Ilavinirk said that the old woman's son was greatly worried by this attitude of mind of his mother, and whenever he got new arguments and new facts from the missionary or from the converted Eskimo he would always present them to his mother with the hope of getting her to experience a change of heart. One day a missionary had preached to them in this way : If any of you believe that fire will not burn you if you stick your hand into it, then you may believe also that the things I tell you are not true; but if you believe that fire would burn you, then you must believe also that what I say is true. (Naturally, no missionary ever said any such thing. What he really said can only be guessed at. Extreme misunderstandings are, of course, common, due partly to the missionary's imperfect command of Eskimo, and partly to the fact that his ideas are essentially strange to them. ) When her son presented this argument, Ilavinirk said that such was the old woman's perversity that she only laughed and ridiculed it, saying that she did not see anything convincing about that sort of reasoning. Hoping nevertheless to convince her by an actual test, her son waited until she was asleep, when he lit a match and held it under her hand, letting the flame play over her fingers. The old woman awoke screaming with pain. But so perverse was she that even this did not convince her, and so far as Ilavinirk knew she was still a heathen. Some people are that way, Ilavinirk philosophized. He supposed, however, that if the fire of a match was not hot enough to make unbelievers change their minds, perhaps the fires of hell would be more convincing. 

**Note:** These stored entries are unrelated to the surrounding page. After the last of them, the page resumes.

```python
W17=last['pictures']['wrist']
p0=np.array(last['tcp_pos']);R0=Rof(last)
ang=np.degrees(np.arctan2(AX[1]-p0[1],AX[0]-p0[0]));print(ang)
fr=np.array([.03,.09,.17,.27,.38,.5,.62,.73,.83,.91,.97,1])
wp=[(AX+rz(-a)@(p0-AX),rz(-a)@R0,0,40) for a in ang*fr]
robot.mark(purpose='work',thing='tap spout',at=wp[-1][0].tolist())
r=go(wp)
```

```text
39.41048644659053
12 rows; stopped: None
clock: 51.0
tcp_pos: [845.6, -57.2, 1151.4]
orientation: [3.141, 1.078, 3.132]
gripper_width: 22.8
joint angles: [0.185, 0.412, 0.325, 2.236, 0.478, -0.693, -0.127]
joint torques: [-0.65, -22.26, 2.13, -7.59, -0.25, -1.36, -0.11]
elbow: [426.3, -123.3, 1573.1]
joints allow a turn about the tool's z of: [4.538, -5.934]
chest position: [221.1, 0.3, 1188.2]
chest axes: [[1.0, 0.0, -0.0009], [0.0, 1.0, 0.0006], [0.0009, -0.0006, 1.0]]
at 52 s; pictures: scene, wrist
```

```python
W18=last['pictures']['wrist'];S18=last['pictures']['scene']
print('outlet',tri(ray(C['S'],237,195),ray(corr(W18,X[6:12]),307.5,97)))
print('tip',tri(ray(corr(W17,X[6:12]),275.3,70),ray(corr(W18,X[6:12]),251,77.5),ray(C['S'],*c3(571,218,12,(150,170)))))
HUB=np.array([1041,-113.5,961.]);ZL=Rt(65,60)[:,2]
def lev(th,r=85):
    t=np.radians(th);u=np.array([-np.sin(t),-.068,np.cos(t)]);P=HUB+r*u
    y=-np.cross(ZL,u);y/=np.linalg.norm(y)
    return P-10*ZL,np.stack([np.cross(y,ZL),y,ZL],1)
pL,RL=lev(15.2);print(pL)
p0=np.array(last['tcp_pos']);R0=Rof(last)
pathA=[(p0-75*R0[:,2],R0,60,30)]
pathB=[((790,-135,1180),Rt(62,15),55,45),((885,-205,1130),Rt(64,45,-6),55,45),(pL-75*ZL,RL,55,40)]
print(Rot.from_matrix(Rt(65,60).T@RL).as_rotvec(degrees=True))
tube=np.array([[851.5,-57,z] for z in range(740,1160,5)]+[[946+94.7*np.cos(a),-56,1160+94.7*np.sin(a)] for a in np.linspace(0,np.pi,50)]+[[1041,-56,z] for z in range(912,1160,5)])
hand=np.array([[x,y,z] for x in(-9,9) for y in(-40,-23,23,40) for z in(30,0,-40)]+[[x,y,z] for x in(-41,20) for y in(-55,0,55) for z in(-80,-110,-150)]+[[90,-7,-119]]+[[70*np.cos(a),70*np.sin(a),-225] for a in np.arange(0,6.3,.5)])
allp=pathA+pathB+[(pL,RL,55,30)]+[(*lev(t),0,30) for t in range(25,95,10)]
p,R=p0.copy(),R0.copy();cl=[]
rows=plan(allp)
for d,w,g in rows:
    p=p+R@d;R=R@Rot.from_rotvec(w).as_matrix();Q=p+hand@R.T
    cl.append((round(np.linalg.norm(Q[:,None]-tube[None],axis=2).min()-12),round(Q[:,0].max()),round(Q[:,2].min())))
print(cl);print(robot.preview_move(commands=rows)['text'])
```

I heard from Ilavinirk a good deal about the religious views of the Baillie Islands Eskimo, but knew little of them otherwise, for it has happened that I have never associated much with that particular group. The summer of 1911 I sent Ilavinirk and Natkusiak to the Baillie Islands with a boat, and they remained there for several weeks. At that time Ilavinirk told me there came from the Mackenzie River the report that God had said that you must not look at the sun. It is difficult to guess what the foundation of this story may have been. It is conceivable it may have been based on the story of how the Israelites fell away from the true religion and worshiped false gods, and how some people have looked upon the sun as a god. Possibly the missionary may have meant to tell his hearers that they must not look upon the sun, powerful and brilliant though it is, as a deity. But what they understood was that they must not glance at it. This commandment struck Ilavinirk as a little unreasonable, and he said that he had argued with the Baillie Islanders to the effect that no doubt God did not mean that they should be prohibited from glancing at the sun, but only that they must refrain from staring intently at it. 


As an introduction to the narrative that follows it is necessary to point out that among the Eskimo, as among many other primitive people, notably in North America, a person who is under some sort of taboo must not follow in the trail made by other people, and if he makes a trail, then others must not follow it. 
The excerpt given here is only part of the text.